Со странностями был этот человек, старший политрук Агафонов. Во всяком случае, по мнению многих, на комиссара он не походил. Длинных речей не произносил, никого ни за что не агитировал, никем и ничем не распоряжался. Все больше ходил. Ходил по батареям и взводам, лазал по наблюдательным пунктам, заглядывал в самые неустроенные землянки и в котелки бойцов. Смотрел и слушал. Сядет вот так же, как сидит сейчас, уперев локти в колени, а подбородок - в сцепленные пальцы рук, и слушает, кто что говорит. Если спросят, ответит…

И во время последнего памятного боя он был на НП, у Павельева. Тот, приказав батарее выдвинуться и стрелять прямой наводкой, увидел вдруг еще несколько вражеских машин и решил поднять взвод управления с гранатами "РГД" в руках: "Помирать, так с музыкой". Комиссар вмешался: "Отставить! Лечь в окопы и пропустить танки через себя!" Только благодаря этому уцелели связисты и разведчики да и сам командир.
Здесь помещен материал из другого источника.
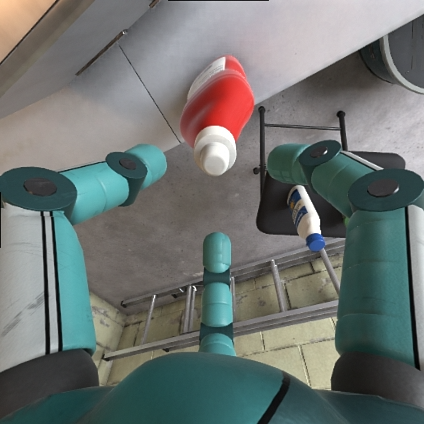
Когда стих бой и впору было облегченно вздохнуть, не вспоминая о скрежетавшей над головой смерти, комиссар сурово выговаривал Павельеву: "Растерялся ты, комбат… Это плохо. С противопехотной гранатой на танк! Ему-то что слону дробина, а людей бы сгубил всех до одного. И сам бы погиб".
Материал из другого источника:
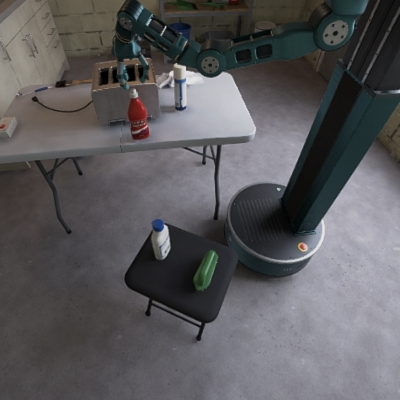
Комиссар сердился редко. Иногда по пустякам. Например, встретил недавно командира, обутого в немецкие сапоги, офицерские, хромовые, с высокими голенищами в обтяжку. Остановил, внимательно оглядел: "Это что такое?" - "Трофейные, товарищ старшф политрук", - ответил командир. Агафонов брезгливо поморщился: "И не противно вам? Или своих нет?" - "Есть свои… Но кирзовые". - "Ах, кирзовые… Вон оно что", - только и сказал комиссар. Но при этом отвернулся от собеседника, показывая, что не хочет больше его видеть…
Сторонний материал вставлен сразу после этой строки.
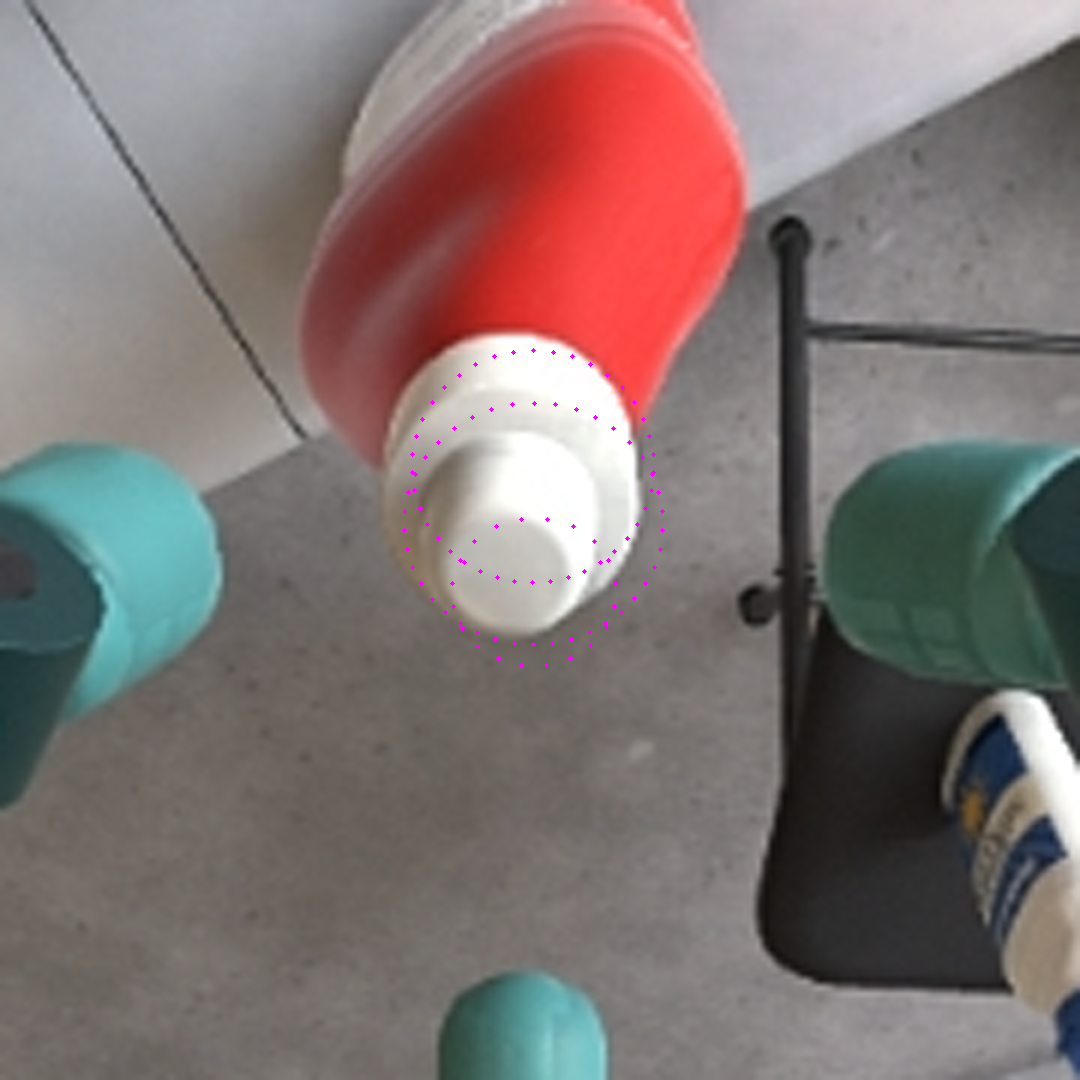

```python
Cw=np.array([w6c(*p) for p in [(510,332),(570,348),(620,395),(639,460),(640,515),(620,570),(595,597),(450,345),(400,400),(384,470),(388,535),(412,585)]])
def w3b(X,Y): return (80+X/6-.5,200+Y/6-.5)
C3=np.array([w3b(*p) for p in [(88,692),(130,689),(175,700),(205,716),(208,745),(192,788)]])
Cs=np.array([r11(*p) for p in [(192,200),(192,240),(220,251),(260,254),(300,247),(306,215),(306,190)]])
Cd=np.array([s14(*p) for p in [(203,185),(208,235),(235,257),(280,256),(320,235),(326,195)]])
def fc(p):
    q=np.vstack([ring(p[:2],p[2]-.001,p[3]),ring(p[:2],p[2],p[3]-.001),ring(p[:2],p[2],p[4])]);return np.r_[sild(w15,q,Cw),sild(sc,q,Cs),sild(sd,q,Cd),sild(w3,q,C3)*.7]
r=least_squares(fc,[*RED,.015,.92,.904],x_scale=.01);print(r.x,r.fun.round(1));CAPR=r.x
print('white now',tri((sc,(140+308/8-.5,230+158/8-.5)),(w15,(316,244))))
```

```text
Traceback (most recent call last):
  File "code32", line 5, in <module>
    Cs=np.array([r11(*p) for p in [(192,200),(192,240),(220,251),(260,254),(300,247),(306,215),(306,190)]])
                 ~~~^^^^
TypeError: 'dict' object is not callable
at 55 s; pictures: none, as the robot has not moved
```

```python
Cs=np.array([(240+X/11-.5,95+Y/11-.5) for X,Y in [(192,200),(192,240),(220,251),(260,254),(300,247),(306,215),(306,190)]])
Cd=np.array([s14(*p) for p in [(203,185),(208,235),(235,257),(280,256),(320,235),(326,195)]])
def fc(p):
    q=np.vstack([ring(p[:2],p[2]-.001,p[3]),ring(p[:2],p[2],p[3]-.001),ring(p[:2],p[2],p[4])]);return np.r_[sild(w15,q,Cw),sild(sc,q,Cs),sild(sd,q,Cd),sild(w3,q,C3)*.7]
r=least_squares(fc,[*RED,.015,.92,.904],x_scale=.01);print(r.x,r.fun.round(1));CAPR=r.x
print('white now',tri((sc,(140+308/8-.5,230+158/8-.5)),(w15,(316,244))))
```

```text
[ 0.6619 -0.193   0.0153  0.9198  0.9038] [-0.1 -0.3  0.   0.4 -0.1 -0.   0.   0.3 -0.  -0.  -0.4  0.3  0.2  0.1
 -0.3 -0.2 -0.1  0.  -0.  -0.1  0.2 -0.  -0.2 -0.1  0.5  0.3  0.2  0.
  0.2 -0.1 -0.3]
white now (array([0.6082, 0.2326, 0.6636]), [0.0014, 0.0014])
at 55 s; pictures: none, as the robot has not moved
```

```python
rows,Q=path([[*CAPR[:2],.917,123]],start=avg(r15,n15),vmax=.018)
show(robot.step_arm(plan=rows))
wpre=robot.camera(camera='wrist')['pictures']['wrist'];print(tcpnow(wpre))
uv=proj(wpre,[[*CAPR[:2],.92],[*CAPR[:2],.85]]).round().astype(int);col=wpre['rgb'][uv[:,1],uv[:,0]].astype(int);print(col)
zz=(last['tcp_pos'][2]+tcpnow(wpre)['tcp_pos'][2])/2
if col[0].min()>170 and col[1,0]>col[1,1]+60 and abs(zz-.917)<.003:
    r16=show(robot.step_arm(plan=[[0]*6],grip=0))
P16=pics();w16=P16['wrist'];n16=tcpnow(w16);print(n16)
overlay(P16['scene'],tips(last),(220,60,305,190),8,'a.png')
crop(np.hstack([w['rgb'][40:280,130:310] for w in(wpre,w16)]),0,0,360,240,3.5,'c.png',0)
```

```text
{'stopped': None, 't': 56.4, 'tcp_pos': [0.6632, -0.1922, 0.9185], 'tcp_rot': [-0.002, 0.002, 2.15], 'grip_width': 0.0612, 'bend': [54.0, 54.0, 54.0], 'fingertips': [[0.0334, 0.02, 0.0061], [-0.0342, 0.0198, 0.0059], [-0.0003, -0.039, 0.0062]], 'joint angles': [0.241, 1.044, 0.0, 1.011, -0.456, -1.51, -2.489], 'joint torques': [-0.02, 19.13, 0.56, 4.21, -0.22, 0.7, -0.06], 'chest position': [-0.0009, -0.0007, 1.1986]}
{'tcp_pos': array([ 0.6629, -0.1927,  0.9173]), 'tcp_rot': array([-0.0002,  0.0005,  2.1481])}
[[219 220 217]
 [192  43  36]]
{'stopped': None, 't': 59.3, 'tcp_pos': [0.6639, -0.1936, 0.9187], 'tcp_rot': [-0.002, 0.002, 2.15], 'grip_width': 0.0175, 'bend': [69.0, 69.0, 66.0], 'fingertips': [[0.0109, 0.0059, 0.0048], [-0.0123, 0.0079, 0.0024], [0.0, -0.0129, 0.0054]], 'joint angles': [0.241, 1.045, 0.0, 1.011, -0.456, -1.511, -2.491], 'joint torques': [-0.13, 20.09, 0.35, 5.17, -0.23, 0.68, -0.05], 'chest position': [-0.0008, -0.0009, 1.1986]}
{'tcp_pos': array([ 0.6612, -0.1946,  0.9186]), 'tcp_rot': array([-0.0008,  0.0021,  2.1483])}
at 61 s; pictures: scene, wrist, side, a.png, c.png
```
- Нет, я, серьезно. Сколько можно говорить о втором фронте! - продолжал Синельников, размахивая свежим номером "Красной звезды". - Польза-то какая?

- Польза есть, - рассуждал будто сам с собой старший политрук. - За нас они, союзники, а не против - вот польза. Свиную тушенку посылают… Спасибо и на том: нам ныне все сгодится. И второй фронт откроют. Обязательно.

- Когда?

- Не знаю. Думаю, не скоро. Не раньше, чем мы старую границу перейдем.

Сцнельников присвистнул.

- Ну хватили! Дай бог до Киева пока…

- Пока? Пока мы в Атуевке, - Агафонов постучал ладонью по ящику из-под снарядов, заменявшему стол. Глаза его попрятались в морщинках, ресницы задрожали. - То, что пока, это… Это беда наша. Большая беда. И пока мы здесь, Черчилль с Рузвельтом, думаю, не будут торопиться.

В узкую дверь блиндажа просунулась голова связиста.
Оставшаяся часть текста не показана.